Stefano Billli
Roma – Il centocinquantesimo anniversario dell’Unità d’Italia ha portato, insieme ad innumerevoli festeggiamenti, anche ad una rinnovata curiosità per la storia e per il passato.
Allora, proprio sulla scia di questa emozione per i tempi che furono, vale la pena leggere “Il nome della rosa”, intramontabile romanzo scritto da Umberto Eco ed edito da Bompiani (la cui prima edizione risale al 1980).
Il libro è ambientato nel Medioevo e narra alcune vicende avvenute all’interno di un’abbazia cluniacense dislocata nell’Italia settentrionale.
I protagonisti, ovvero Guglielmo da Baskerville (frate francescano che fu inquisitore, prima di abbandonare questo turpe incarico) e Adso da Melk (giovane novizio appartenente all’ordine dei benedettini), si trovano infatti in questo luogo perché è lì che si dovrà tenere un importante incontro tra gli esponenti più eruditi e significativi di alcuni ordini religiosi, su tematiche proprie della Chiesa.
Tuttavia, durante la loro permanenza all’interno del monastero, Guglielmo da Baskerville sarà chiamato ad indagare – in virtù della sua passata “esperienza” – circa l’omicidio di un religioso avvenuto poco prima del loro arrivo.

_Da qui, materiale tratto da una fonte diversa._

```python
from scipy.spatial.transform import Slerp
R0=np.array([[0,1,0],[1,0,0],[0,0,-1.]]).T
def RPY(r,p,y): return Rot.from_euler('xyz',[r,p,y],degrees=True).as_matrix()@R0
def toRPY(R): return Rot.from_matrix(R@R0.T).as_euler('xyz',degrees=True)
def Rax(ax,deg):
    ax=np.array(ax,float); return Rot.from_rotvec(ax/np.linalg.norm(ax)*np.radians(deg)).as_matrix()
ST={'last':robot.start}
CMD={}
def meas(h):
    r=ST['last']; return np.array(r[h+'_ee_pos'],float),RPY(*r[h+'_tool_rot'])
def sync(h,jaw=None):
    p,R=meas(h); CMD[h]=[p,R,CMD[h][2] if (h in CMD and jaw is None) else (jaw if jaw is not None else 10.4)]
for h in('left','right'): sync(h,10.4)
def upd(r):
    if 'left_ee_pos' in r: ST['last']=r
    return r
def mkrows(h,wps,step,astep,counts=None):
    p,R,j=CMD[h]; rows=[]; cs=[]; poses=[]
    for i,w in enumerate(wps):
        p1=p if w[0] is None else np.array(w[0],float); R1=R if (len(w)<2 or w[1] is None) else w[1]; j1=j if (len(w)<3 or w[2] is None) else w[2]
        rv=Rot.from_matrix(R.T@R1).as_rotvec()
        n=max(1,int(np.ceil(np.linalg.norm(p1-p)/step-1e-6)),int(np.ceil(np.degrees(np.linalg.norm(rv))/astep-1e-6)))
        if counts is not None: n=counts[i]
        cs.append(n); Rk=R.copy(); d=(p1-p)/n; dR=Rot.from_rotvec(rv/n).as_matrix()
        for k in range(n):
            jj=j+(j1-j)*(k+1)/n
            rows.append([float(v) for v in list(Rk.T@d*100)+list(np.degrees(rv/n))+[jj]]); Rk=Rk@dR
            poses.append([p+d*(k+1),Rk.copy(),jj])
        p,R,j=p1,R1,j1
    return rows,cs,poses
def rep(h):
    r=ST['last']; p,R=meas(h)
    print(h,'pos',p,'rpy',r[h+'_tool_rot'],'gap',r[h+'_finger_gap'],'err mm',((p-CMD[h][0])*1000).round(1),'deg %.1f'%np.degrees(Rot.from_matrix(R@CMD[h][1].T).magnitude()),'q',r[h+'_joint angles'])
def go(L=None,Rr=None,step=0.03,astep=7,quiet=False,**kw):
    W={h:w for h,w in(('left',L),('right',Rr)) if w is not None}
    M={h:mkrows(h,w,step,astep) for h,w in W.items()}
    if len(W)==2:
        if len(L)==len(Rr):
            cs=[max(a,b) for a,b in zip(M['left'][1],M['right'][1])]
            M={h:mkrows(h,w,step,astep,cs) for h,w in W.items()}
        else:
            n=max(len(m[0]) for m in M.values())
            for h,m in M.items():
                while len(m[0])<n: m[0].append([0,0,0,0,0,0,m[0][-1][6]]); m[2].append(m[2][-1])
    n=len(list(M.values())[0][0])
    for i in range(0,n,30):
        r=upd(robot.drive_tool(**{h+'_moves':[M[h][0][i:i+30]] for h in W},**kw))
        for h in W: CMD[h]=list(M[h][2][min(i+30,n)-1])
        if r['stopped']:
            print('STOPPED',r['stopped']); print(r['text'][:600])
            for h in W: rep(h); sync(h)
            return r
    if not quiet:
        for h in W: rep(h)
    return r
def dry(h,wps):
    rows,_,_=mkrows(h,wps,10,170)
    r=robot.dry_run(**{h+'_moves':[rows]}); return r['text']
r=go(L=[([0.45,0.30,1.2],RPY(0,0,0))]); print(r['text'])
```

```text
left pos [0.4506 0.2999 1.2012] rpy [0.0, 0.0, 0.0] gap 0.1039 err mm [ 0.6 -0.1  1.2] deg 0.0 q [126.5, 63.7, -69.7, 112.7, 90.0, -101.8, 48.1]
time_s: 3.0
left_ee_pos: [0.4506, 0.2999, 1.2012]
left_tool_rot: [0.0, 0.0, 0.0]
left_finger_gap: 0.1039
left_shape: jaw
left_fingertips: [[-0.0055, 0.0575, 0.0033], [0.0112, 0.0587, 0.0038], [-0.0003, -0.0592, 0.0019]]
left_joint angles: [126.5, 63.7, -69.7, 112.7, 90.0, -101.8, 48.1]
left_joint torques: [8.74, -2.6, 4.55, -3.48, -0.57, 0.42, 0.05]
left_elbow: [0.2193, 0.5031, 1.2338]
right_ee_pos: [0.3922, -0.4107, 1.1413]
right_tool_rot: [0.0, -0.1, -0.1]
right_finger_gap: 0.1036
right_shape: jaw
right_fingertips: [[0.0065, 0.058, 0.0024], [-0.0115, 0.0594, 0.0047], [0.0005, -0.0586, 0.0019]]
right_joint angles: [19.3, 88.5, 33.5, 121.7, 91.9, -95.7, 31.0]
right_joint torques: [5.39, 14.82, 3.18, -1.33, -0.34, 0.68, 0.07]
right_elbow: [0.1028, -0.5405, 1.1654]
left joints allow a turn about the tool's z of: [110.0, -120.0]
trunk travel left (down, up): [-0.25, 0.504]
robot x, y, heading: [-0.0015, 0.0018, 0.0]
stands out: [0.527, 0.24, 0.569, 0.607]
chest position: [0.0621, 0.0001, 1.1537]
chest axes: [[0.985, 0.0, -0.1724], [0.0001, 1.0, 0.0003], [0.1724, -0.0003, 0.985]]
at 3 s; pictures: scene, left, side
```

Partendo da questa premessa, Umberto Eco intesse le fila di un romanzo giallo da leggere tutto d’un fiato (sebbene il testo abbia una dimensione non del tutto esigua!).
La narrazione presenta una straordinaria cura per il dettaglio e per i riferimenti alla storia: infatti, tutto il libro riflette il lavoro certosino dell’autore che, con “Il nome della rosa”, dà vita ad una delle opere più belle che il panorama letterario italiano abbia mai conosciuto.

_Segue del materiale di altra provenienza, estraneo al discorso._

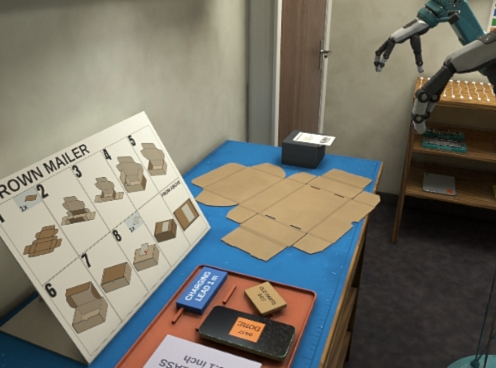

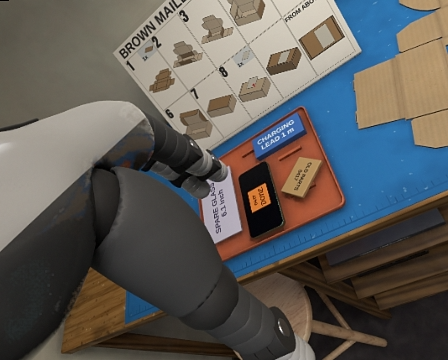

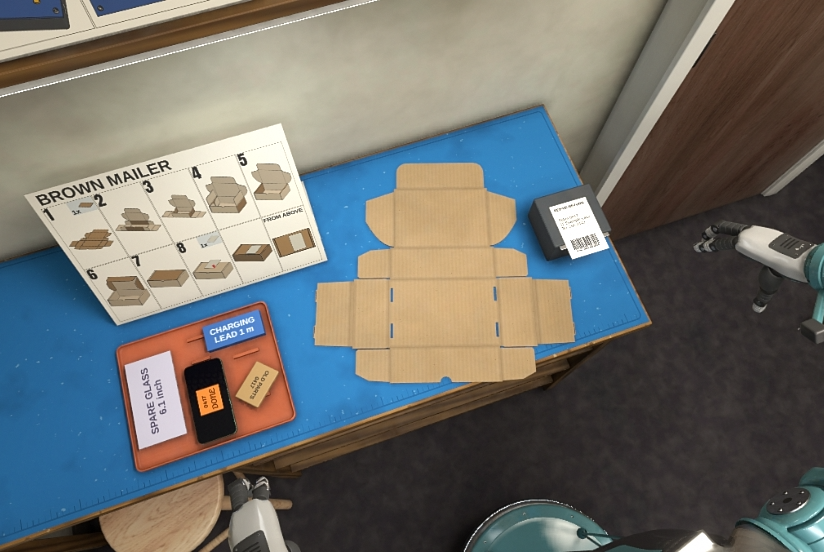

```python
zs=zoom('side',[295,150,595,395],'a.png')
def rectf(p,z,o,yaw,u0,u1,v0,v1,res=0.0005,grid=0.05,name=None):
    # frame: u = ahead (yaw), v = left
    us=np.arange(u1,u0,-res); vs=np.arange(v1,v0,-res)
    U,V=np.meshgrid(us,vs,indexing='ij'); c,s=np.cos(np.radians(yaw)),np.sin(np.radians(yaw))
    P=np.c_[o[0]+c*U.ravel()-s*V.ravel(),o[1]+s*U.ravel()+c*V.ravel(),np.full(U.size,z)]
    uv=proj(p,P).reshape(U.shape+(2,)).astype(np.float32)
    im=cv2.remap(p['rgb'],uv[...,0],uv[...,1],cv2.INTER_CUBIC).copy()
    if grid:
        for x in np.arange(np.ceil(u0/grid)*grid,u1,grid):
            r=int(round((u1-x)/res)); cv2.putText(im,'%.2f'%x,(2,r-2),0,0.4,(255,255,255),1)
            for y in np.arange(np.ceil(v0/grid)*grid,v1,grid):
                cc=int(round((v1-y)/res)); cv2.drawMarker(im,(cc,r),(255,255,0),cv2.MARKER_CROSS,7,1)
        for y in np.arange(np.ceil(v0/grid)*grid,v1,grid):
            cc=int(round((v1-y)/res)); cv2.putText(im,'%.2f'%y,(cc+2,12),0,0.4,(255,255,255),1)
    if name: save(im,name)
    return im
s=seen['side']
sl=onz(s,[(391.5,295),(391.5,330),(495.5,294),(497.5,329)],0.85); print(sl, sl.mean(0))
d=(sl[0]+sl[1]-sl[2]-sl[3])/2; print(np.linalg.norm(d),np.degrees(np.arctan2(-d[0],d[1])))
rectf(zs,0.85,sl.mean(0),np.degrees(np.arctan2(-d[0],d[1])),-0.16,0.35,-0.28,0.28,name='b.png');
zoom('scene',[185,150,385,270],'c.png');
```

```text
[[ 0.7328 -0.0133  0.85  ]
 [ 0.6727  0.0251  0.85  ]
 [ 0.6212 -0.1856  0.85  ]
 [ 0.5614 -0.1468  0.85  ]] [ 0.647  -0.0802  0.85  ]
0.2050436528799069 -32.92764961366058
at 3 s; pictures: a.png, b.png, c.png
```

Tra le pagine si compie poi un’opera di erudizione del lettore, che piacevolmente può abbandonarsi a vere e proprie lezioni di filosofia, letteratura e storia tenute da Umberto Eco.
Il modus scrivendi del libro è assolutamente ricercato e sublime: nell’opera si fondono insieme tecniche narrative diverse, le quali, una volta impresse sulla carta, disegnano un tratto stilistico peculiare ed assolutamente mirabile.
Di quest’opera è stata realizzata anche una versione cinematografica, di cui prendere visione soprattutto per l’elegante recitazione di Sean Connery, affiancata da un giovanissimo Cristian Slater.
Questo classico vintage è prelibato come un cognac d’annata, e perciò va assaporato lentamente, lasciandosi trasportare da ogni frase, persino dalle più piccole sfumature.
“Il nome della rosa” è un romanzo che stupirà il lettore, conducendolo alla necessità – una volta terminata la lettura – di scoprire tutti gli altri scritti di Umberto Eco, anch’essi emblemi di una “penna” tutta italiana, orgoglio della letteratura nazionale e mondiale.